Bridgestone's Initiatives for Diversifying and Increasing the Productivity of Natural Rubber Resources
| Resource | Goal | Initiative |
|---|---|---|
| Para rubber tree | Increase in productivity and yield | Introduction of new agricultural materials and development of more sophisticated management techniques |
| Selection and multiplication of beneficial trees based on genome information (Genome deciphering, genetic markers) |
||
| Disease prevention | Techniques for early-stage diagnosis and eradication of diseases | |
| Other | Resource diversification and risk dispersion | Guayule, Russian dandelions |
*1. Polymerization catalyst
Polymerization refers to a phenomenon or reaction in which two or more molecular compounds with simple structures fuse to form a different compound with a higher molecular weight. Polyisoprene is created through a polymerization reaction of isoprene.

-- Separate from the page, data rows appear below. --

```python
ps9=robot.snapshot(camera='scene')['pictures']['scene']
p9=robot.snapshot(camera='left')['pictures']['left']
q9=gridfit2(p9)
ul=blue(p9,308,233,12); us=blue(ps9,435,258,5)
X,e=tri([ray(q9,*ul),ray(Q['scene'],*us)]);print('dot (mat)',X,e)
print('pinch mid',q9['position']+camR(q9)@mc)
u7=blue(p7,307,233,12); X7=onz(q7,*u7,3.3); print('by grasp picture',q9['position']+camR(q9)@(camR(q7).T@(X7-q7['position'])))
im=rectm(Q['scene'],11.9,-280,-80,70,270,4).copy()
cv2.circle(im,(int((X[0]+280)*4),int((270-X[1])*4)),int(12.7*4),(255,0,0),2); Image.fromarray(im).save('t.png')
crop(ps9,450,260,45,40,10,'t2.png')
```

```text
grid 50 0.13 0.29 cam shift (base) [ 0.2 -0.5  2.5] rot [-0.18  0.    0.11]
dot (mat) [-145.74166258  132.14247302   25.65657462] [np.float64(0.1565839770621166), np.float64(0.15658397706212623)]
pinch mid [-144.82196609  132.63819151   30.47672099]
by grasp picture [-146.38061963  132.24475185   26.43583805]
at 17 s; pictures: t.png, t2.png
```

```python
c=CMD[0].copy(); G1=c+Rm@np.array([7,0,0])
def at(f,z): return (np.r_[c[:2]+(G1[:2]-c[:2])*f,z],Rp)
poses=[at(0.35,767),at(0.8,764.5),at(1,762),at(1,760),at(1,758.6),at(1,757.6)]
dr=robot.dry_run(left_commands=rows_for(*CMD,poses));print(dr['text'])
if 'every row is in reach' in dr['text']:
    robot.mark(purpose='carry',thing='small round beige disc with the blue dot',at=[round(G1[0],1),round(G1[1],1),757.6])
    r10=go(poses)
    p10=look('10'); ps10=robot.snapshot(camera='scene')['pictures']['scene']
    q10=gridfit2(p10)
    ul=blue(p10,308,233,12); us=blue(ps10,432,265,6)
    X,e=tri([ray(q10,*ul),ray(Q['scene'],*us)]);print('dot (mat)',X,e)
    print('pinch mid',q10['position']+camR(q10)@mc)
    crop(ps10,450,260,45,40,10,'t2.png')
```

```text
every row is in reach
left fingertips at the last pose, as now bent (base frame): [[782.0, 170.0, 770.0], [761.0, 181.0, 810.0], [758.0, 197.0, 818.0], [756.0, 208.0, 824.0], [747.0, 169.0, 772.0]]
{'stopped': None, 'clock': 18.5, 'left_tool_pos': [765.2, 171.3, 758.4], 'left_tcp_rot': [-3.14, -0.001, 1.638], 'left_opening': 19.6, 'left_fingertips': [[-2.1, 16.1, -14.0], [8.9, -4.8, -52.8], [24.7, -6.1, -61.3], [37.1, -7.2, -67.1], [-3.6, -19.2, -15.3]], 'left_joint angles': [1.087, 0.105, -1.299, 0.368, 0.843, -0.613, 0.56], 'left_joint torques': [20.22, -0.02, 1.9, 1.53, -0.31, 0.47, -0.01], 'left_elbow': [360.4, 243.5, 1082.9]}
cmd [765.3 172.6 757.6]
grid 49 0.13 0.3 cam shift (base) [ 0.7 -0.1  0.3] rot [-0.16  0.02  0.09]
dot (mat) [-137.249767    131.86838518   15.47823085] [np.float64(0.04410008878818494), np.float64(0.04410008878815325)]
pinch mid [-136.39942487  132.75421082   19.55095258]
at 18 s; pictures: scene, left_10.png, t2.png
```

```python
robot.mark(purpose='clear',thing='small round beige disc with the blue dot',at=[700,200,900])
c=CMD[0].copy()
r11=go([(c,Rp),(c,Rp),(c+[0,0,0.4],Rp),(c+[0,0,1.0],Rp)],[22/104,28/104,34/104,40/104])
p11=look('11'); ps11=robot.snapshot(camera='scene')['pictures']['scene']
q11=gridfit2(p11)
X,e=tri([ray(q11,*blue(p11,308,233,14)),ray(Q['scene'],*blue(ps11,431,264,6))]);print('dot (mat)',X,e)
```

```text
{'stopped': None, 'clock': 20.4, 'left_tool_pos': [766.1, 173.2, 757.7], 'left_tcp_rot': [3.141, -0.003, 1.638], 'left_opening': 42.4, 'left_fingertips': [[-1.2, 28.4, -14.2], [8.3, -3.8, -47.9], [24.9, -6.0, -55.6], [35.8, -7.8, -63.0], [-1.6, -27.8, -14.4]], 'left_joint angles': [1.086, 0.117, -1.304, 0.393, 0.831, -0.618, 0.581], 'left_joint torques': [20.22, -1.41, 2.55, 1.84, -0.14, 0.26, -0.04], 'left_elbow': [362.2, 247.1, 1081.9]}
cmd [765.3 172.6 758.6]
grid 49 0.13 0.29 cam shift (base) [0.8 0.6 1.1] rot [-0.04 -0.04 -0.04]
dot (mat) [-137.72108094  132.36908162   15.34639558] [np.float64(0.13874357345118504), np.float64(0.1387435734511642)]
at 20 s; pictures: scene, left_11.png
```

A catalyst is a substance that increases the rate of a chemical reaction, for example, the creation of polyisoprene.
*2. Sustainable material
The Bridgestone Group defines "sustainable materials" as materials that are derived from resources with a continual supply, can be used as part of our businesses over the long term, and have a low environmental and social impact throughout their whole lifecycle, from procurement to disposal.
*3. Molecular microstructure regularity
Polyisoprene configurational units can be linked via cis, trans, or vinyl isomers, and compounds usually contain a mixture of these three isomers. A high ratio of cis isomers is generally thought to contribute to higher performance.
*4. Polydispersity
The length of one molecule of polyisoprene generally varies, resulting in polydispersity.